Nos primeiros meses de Governo, o ritmo de medidas inovadoras era tão acelerado que se dizia que os jornalistas tinham dificuldade em acompanhar os anúncios. A Economist chegou a descrever o fenómeno da “Abiymania”, e nem mesmo uma tentativa de assassínio dois meses depois de ter tomado posse parecia abalar o reformismo de Abiy.

A factura parece, no entanto, estar a chegar. Em Junho, uma tentativa de golpe de Estado na região de Amhara, em que foram assassinados altos responsáveis militares, foi o culminar de uma crise com potencial muito destrutivo. Na sua tentativa de tentar equilibrar a correlação de forças no aparelho político-militar, Abiy pode ter despertado o ressentimento dos tigrés, desejosos de manter o seu domínio.

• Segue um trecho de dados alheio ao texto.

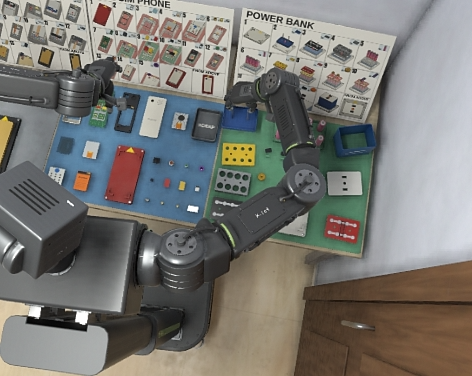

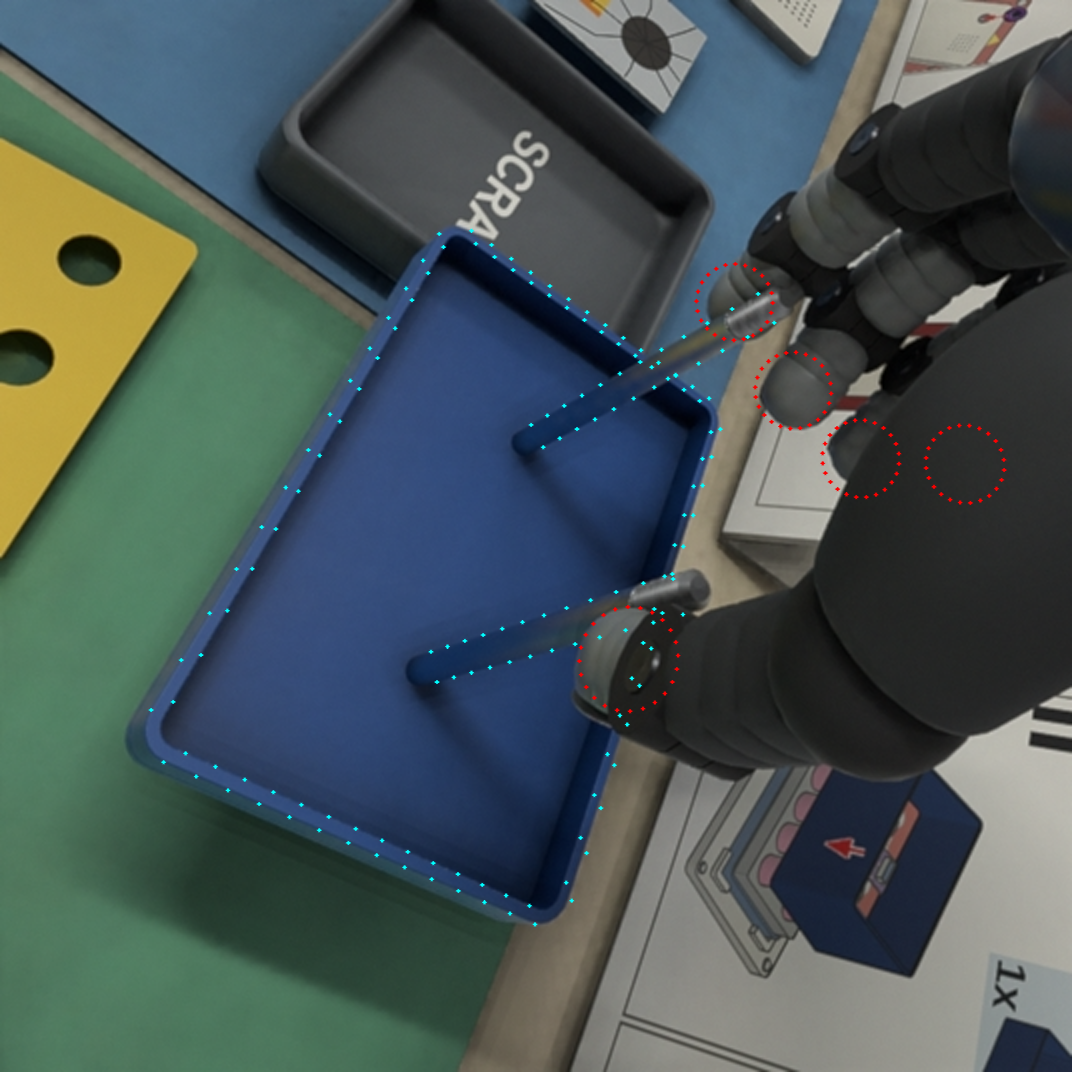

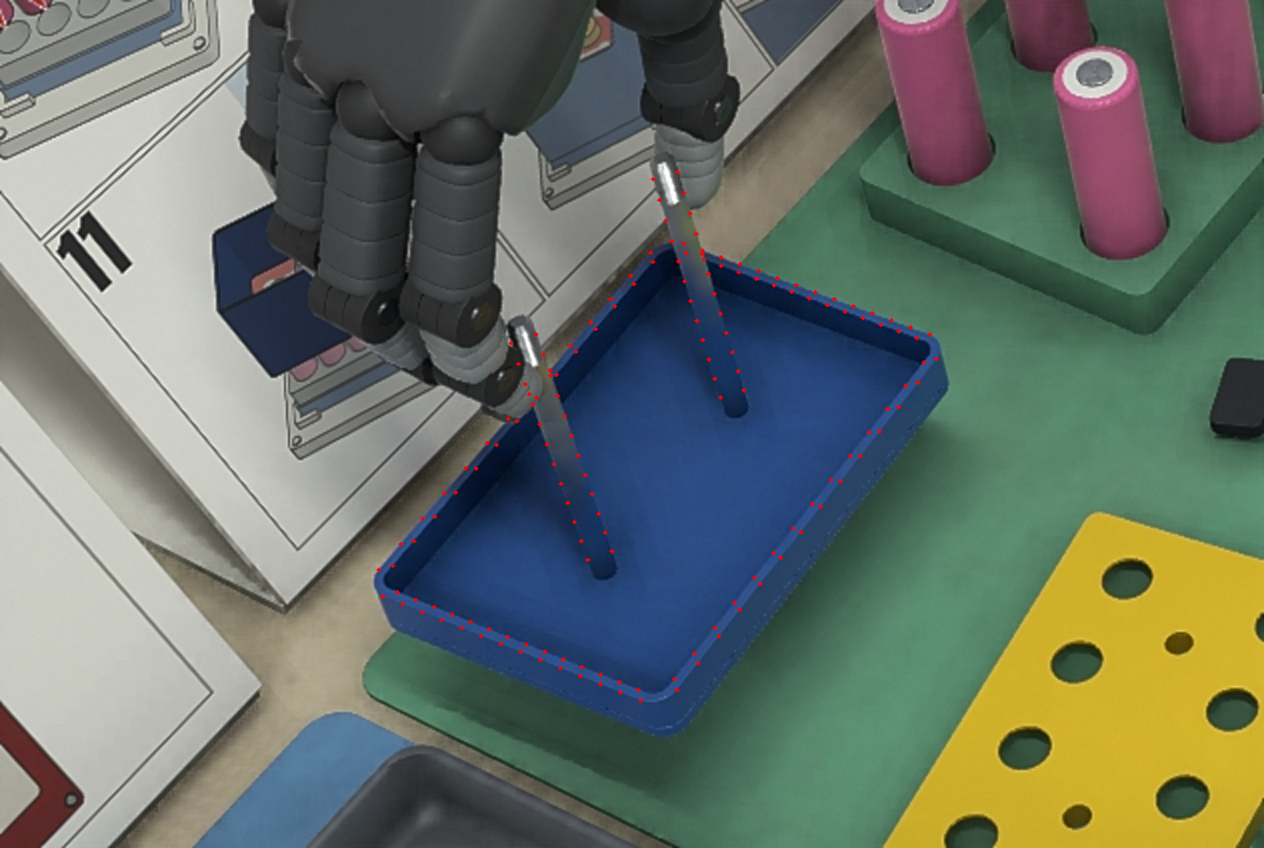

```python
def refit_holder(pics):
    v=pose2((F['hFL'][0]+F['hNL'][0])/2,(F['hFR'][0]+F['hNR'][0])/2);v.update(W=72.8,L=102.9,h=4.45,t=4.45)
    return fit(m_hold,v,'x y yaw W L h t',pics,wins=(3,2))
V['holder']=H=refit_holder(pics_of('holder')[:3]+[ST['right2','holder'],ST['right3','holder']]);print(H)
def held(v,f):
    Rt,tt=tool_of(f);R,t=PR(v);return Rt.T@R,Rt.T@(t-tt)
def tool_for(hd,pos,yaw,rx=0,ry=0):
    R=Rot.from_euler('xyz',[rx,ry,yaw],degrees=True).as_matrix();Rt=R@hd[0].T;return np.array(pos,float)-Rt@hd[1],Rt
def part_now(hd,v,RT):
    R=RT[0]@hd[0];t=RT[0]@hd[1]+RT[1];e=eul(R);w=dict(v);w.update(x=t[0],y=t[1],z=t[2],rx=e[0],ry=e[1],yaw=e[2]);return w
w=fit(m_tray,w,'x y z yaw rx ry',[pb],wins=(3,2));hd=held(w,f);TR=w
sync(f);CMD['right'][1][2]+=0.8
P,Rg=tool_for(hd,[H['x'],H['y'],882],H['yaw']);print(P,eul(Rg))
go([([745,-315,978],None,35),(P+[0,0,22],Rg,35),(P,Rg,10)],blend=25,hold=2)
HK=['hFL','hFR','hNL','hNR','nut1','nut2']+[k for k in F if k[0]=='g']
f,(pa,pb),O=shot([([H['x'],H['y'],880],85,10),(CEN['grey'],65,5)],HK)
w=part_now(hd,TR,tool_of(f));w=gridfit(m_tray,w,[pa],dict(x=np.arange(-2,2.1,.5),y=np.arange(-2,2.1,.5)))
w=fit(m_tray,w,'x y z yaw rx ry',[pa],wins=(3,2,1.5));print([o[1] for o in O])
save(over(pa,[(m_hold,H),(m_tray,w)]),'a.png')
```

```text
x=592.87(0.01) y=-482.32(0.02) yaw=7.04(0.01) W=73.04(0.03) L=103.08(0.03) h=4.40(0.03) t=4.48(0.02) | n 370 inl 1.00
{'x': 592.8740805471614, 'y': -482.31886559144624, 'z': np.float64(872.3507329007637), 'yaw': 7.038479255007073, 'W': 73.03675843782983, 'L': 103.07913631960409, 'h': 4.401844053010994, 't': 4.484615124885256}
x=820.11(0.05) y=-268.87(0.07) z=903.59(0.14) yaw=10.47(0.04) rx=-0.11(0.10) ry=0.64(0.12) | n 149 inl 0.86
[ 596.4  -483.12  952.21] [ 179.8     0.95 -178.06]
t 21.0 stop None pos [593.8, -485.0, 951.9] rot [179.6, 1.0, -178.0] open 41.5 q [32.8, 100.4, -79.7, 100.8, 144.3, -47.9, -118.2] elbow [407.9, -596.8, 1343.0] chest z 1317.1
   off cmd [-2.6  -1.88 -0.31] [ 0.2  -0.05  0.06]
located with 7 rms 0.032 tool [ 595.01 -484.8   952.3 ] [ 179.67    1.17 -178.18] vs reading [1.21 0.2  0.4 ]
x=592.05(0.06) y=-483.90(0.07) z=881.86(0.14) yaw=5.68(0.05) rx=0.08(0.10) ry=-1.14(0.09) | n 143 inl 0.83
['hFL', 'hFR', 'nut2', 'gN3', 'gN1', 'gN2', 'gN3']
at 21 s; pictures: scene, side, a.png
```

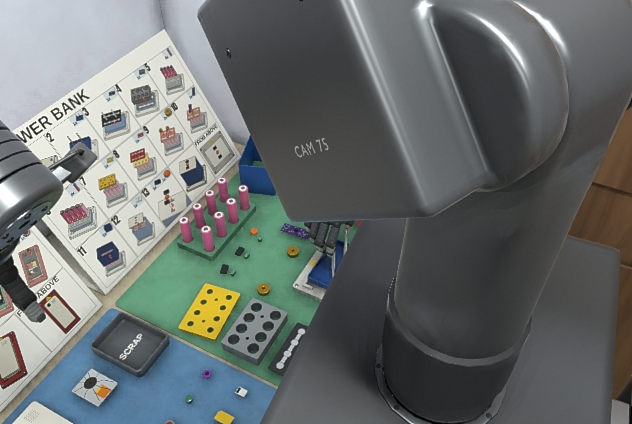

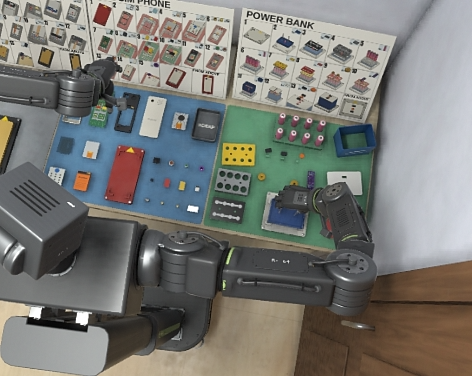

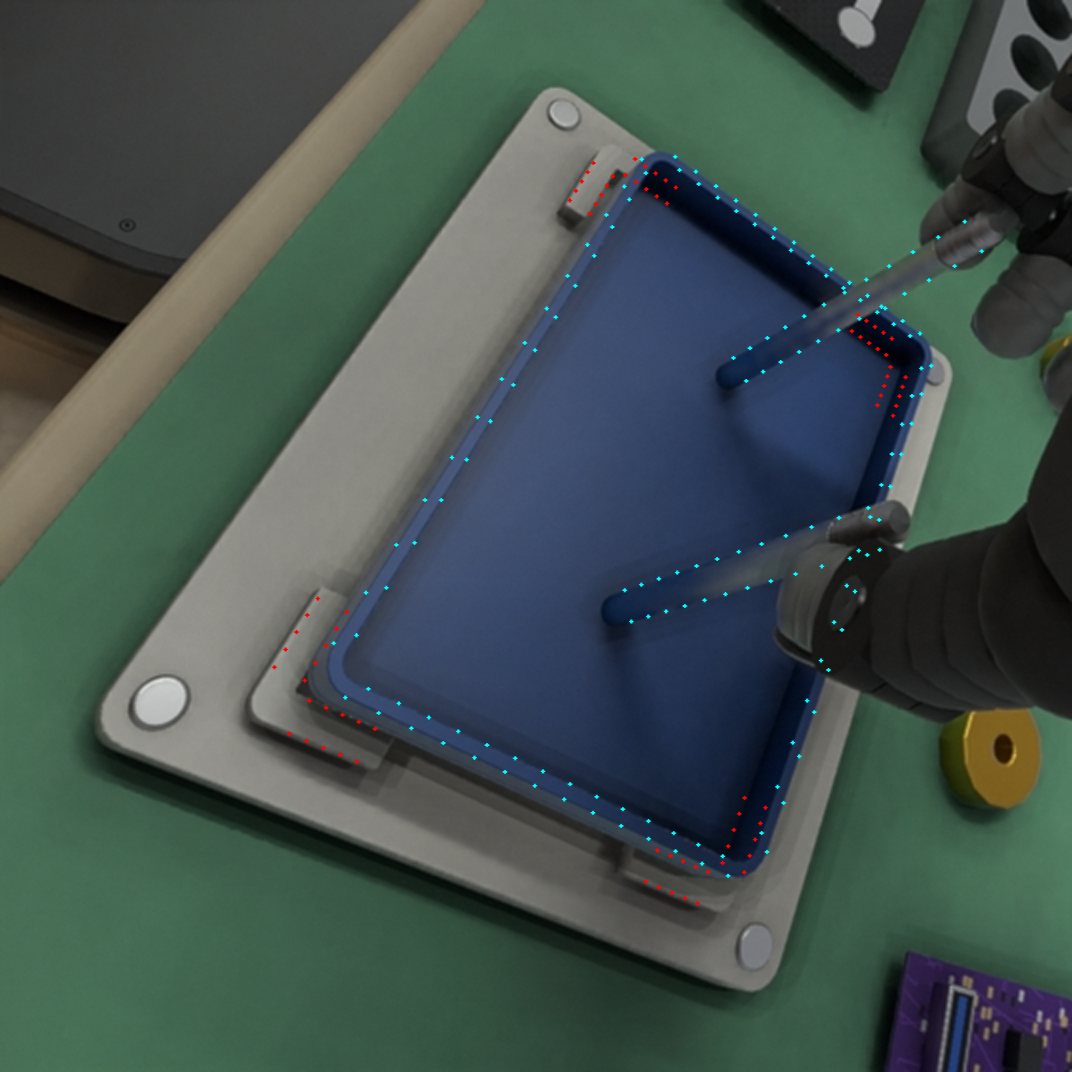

A resposta do Governo ao atentado em Amhara causou alguma perplexidade entre os apoiantes das reformas políticas de Abiy. Nos dias seguintes, as autoridades prenderam centenas de pessoas, incluindo políticos e jornalistas, acusados de promover o ódio étnico, e a Internet chegou a estar bloqueada. À primeira grande contrariedade, dizem os seus críticos, Abiy regressou aos velhos hábitos autocráticos dos seus antecessores. Um dos seus principais desafios é conter a violência inter-étnica, responsável por fazer da Etiópia um dos países com mais deslocados internos, com 2,5 milhões.

“Não há dúvida que alguns irão achar que este prémio está a ser entregue demasiado cedo”, observou o Comité Norueguês do Nobel, antecipando-se aos que vêem em Abiy um líder mais preocupado com a imagem internacional do que em produzir resultados concretos.

Getachew Reda, um tigré crítico do primeiro-ministro, aludia a isso mesmo vários meses antes do anúncio do Nobel: “Ele simboliza o tipo de ambição e coragem para irromper pelos céus que a juventude deve significar, mas ele também represente uma tendência para passar por cima das coisas, para transformar as décadas em meses, anos, para acelerar as coisas.”